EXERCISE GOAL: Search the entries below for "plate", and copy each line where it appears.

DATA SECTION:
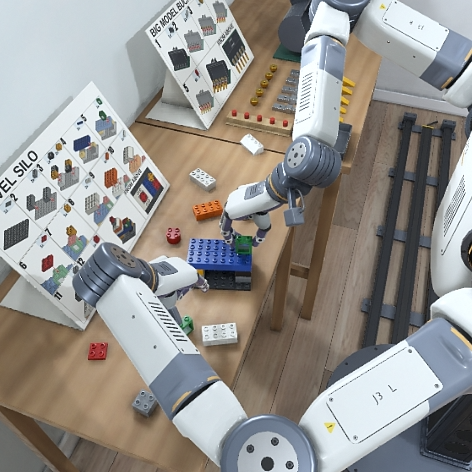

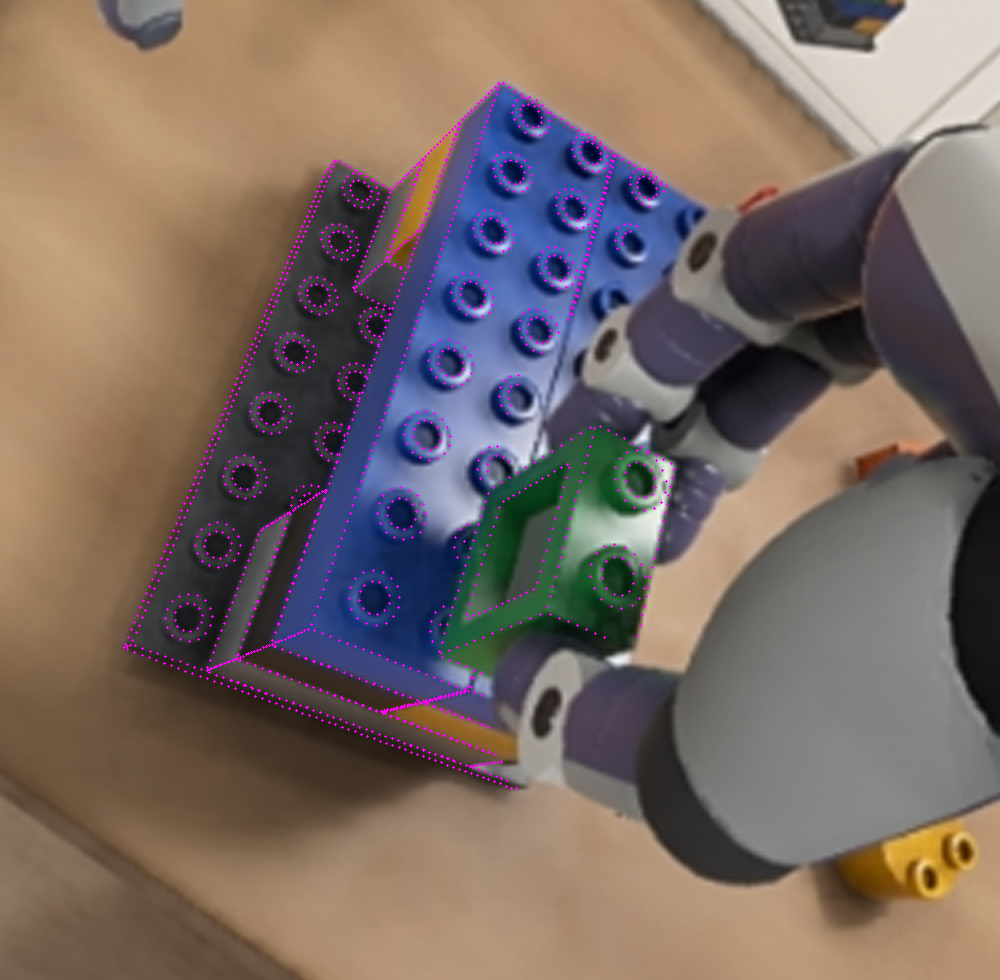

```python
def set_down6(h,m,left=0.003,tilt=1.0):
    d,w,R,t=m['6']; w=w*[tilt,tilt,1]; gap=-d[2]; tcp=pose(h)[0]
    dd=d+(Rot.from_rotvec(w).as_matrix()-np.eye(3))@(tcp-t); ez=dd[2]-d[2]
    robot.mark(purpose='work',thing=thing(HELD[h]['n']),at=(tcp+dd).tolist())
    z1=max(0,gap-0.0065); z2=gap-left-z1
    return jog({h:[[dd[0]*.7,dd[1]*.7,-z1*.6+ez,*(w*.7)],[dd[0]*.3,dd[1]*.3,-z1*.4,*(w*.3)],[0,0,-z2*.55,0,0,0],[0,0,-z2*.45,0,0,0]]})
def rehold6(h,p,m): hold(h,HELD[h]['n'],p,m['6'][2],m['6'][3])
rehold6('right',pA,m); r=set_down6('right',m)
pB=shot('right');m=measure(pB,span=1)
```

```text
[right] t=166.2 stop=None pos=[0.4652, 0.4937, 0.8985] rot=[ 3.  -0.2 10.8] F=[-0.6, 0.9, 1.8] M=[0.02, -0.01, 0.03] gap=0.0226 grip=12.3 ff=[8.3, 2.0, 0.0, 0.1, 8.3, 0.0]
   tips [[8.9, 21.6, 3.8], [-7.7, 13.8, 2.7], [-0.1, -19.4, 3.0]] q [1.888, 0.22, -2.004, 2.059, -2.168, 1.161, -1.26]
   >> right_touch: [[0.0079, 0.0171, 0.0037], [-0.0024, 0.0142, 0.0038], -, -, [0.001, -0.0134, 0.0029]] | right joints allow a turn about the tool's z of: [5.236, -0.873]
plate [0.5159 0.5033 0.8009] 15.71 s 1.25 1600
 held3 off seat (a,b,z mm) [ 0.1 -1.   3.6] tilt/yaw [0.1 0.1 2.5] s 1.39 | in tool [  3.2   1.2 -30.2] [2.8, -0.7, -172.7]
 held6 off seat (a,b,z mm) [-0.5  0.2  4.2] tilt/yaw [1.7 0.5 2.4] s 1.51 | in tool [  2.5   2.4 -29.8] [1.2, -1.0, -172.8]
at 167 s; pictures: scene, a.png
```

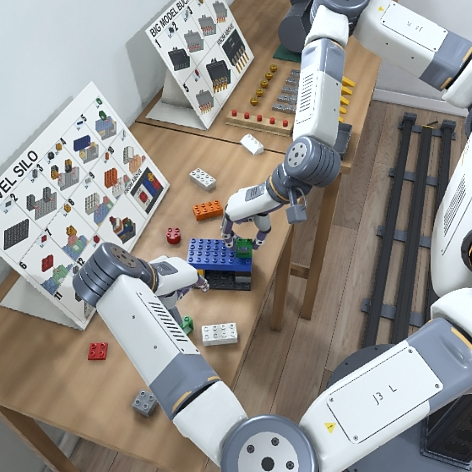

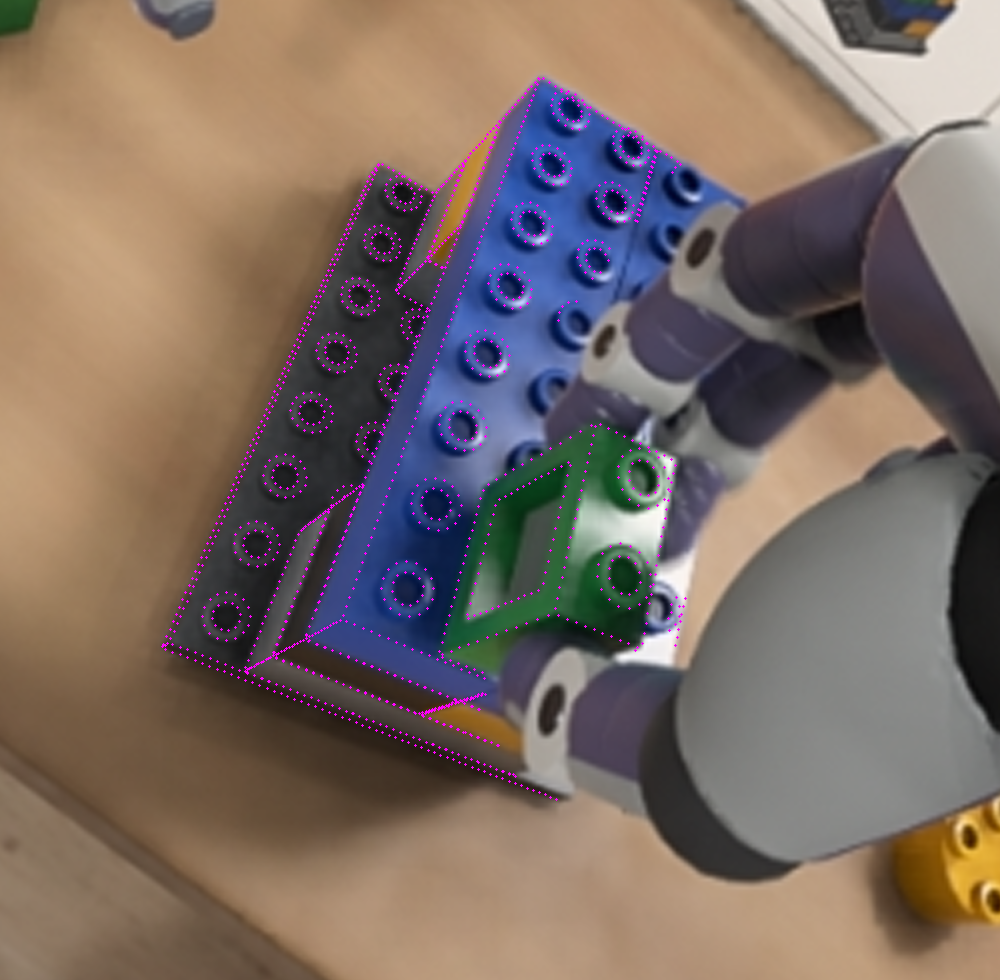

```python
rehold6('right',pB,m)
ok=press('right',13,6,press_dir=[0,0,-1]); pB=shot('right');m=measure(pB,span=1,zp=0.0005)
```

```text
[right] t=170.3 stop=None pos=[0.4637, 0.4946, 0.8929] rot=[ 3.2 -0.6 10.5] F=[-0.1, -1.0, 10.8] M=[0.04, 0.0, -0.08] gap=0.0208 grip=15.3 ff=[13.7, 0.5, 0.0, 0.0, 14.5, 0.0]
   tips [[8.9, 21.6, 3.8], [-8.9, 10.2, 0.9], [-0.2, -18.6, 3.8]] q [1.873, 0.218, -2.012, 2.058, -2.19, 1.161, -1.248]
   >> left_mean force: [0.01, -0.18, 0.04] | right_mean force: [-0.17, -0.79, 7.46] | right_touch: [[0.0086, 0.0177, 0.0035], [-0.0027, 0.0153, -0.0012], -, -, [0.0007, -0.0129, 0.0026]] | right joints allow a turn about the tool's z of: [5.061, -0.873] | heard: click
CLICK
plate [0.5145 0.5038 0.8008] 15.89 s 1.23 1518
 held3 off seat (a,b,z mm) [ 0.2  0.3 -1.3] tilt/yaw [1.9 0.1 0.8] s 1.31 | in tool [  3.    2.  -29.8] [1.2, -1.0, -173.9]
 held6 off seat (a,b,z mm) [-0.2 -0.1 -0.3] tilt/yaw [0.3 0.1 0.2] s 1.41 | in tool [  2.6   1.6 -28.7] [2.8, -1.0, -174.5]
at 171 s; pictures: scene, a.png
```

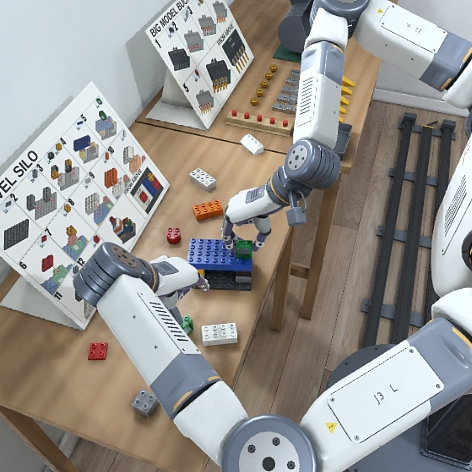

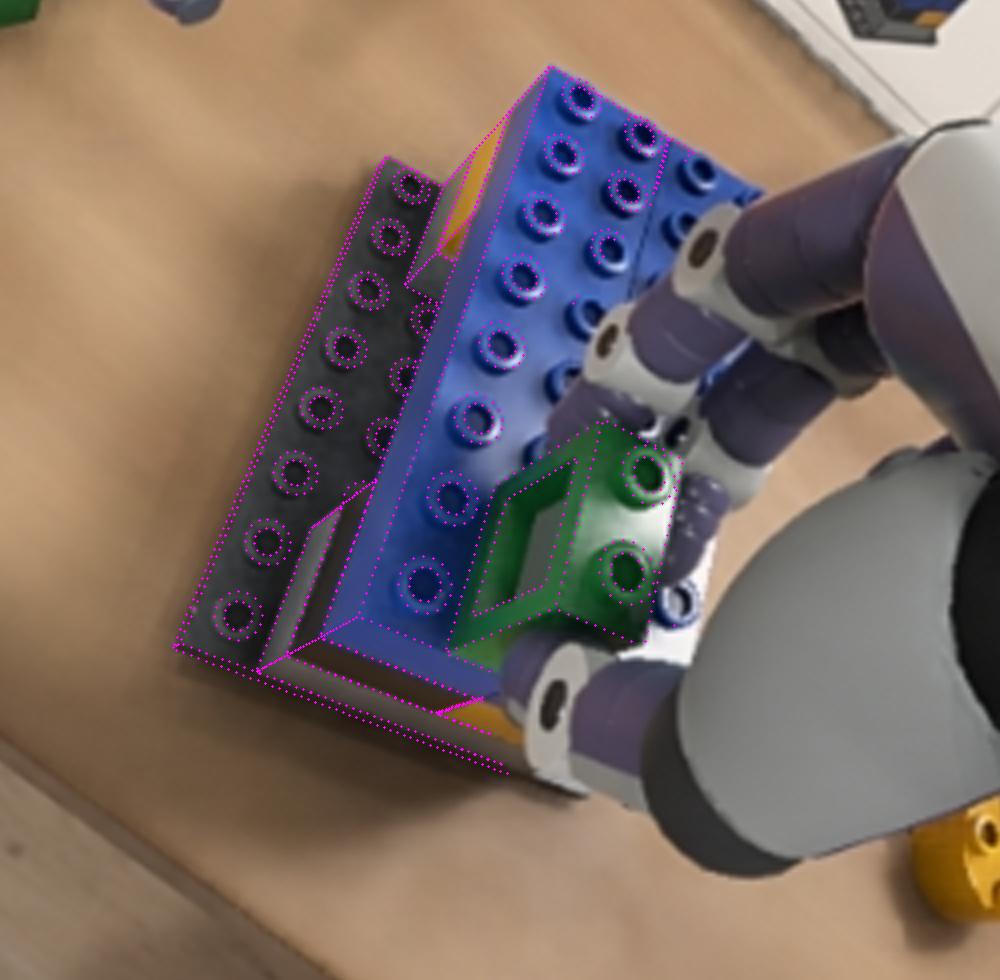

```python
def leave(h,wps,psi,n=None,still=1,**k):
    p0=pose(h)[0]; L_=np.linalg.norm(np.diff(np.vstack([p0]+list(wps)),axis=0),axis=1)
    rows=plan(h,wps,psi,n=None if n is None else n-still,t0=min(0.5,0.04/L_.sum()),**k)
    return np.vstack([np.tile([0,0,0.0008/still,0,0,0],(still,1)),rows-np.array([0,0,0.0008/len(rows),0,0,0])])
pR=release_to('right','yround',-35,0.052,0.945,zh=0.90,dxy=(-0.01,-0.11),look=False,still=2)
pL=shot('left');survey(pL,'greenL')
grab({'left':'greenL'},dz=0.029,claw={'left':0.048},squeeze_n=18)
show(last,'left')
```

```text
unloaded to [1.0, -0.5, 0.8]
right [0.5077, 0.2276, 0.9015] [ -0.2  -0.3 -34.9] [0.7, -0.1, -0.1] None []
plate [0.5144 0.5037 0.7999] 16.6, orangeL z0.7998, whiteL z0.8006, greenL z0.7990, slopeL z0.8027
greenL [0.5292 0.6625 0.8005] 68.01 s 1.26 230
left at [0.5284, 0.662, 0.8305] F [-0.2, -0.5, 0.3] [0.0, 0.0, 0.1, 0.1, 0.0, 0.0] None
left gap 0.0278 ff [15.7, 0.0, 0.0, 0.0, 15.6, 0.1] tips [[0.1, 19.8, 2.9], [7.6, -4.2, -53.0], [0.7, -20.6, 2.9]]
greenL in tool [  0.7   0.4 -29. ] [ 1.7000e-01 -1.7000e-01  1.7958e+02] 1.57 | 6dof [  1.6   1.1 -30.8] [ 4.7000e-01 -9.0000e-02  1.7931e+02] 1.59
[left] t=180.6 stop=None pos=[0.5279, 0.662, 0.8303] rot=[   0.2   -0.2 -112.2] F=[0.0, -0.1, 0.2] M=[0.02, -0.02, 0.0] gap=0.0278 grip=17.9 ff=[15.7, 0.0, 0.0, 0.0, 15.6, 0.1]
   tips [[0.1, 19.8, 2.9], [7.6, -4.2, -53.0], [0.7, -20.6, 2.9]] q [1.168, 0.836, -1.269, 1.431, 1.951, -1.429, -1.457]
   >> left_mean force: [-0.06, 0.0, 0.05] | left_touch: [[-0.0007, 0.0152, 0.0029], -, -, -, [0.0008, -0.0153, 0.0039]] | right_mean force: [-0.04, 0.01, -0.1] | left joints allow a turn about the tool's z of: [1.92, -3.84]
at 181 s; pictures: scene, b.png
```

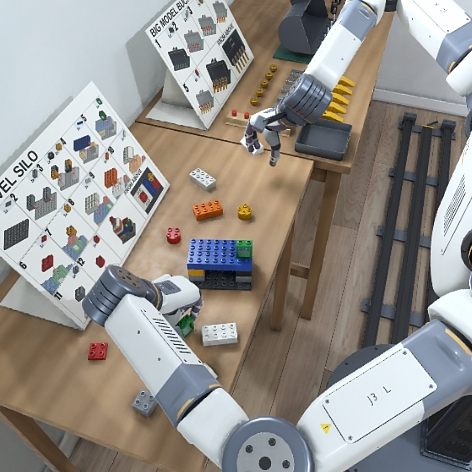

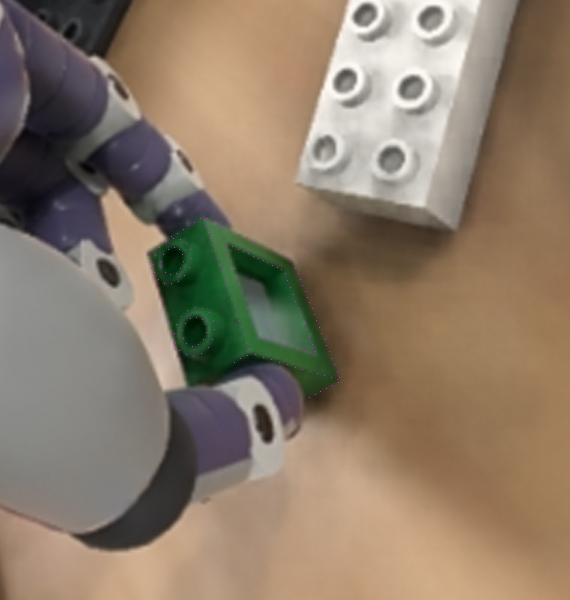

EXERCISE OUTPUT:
plate [0.5159 0.5033 0.8009] 15.71 s 1.25 1600
plate [0.5145 0.5038 0.8008] 15.89 s 1.23 1518
plate [0.5144 0.5037 0.7999] 16.6, orangeL z0.7998, whiteL z0.8006, greenL z0.7990, slopeL z0.8027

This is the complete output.